Die Geheimsprache der BibliotheksWesen

„Und, wo geht´s im Sommer hin?“

„Nach Cen 3!“

„Und was machst Du dort? Xdo 5 oder Ybu 1? Nimmst Du ein Wkm 4?“

„Nein ich bin Ybr und reise mit dem Wkl 11.“

„Oh schön, mache mal Wsl. Habt Ihr besondere Xeo 29?“

„Gerne, stelle ich auf mein Wcc 351 – zu Essen gibt es etwas aus Xeo 231“

 Häh!

Als neulich abends ein paar BibliotheksWesen sich zu einem Wein im baden-würtemmbergischen trafen kam uns die Idee, nach dem einer Kollegin partout nicht mehr das Wort, aber die Signatur dazu einfiel. Da den ganzen Tag über in der „Leitwährung“ ASB gesprochen wurde und immer wieder in SfB und KAB übersetzt werden musste – war diese Gedächtnislücke nur allzu verständlich. Ach, ich rede schon wieder bibliothekarisch. ASB, SfB und KAB sind die großen Ordnungssysteme der öffentlichen Bibliotheken und ich habe dazu auch schon mal vor langer Zeit etwas gebloggt. Zudem war das regionale Kauderwelsch aus Bayerisch, hochdeutsch und schwäbisch stark durchmischt mit sächsisch und saarländisch. Da versteht man sich nicht immer. Immerhin gibt es ja auch das Gerücht, das die Schweizer im zweiten Weltkrieg von den Russen nicht dechiffriert werden konnten – sie hatten sich einfach nur im Berner Deutsch unterhalten.

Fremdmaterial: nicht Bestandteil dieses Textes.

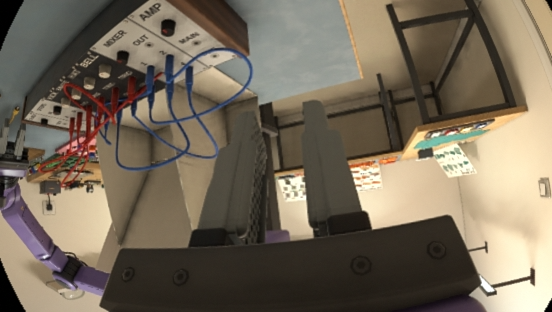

So ward die Idee geboren, die bibliothekarische Geheimsprache zu verwenden, falls NSA und Co. mal wieder sensible Daten aushorchen wollen. Schon Scharen von Nutzern irrten durch die Gänge der Bibliotheken auf der Suche nach Signaturen, die mehr verbargen als versprachen. Die obige Auflösung ist für das geschulte Ohr jedoch einfach:

„Und wo geht´s im Sommer hin?“

„Nach Schweden!“

„Und was machst Du dort? Angeln oder Radfahren? Nimmst Du ein Wohnmobil?“

„Nein ich bin Wandern und reise mit dem Nachtzug.“

„Oh schön, mache mal Fotos. Habt Ihr besondere Campingküche?“

„Gerne, stelle ich auf mein Blog – zu Essen gibt es etwas aus schwedischen Regionalküche“

In der Stadtbibliothek Stuttgart könnte ein Gespräch so stattfinden – doch wenn die Signaturen unterschiedlich sind, dann wird es knifflig. Quasi verfügt man dann über „Auslandserfahrung“. In der Stadtbibliothek Salzgitter haben wir Fremdsprachenexperten aus der KAB, ASB und können simultan übersetzen.

Es sind noch so viele SUB (Stapel ungelesener Bücher) und SAB (Stapel angefangener Bücher) rund um den Sessel, da hilft nur Adn (Schnellesen). Und eine Akl (Rezension) muß ich auch noch machen. Schönen Sonntag. Und schaut nicht soviel Ybn 11 (Fußball).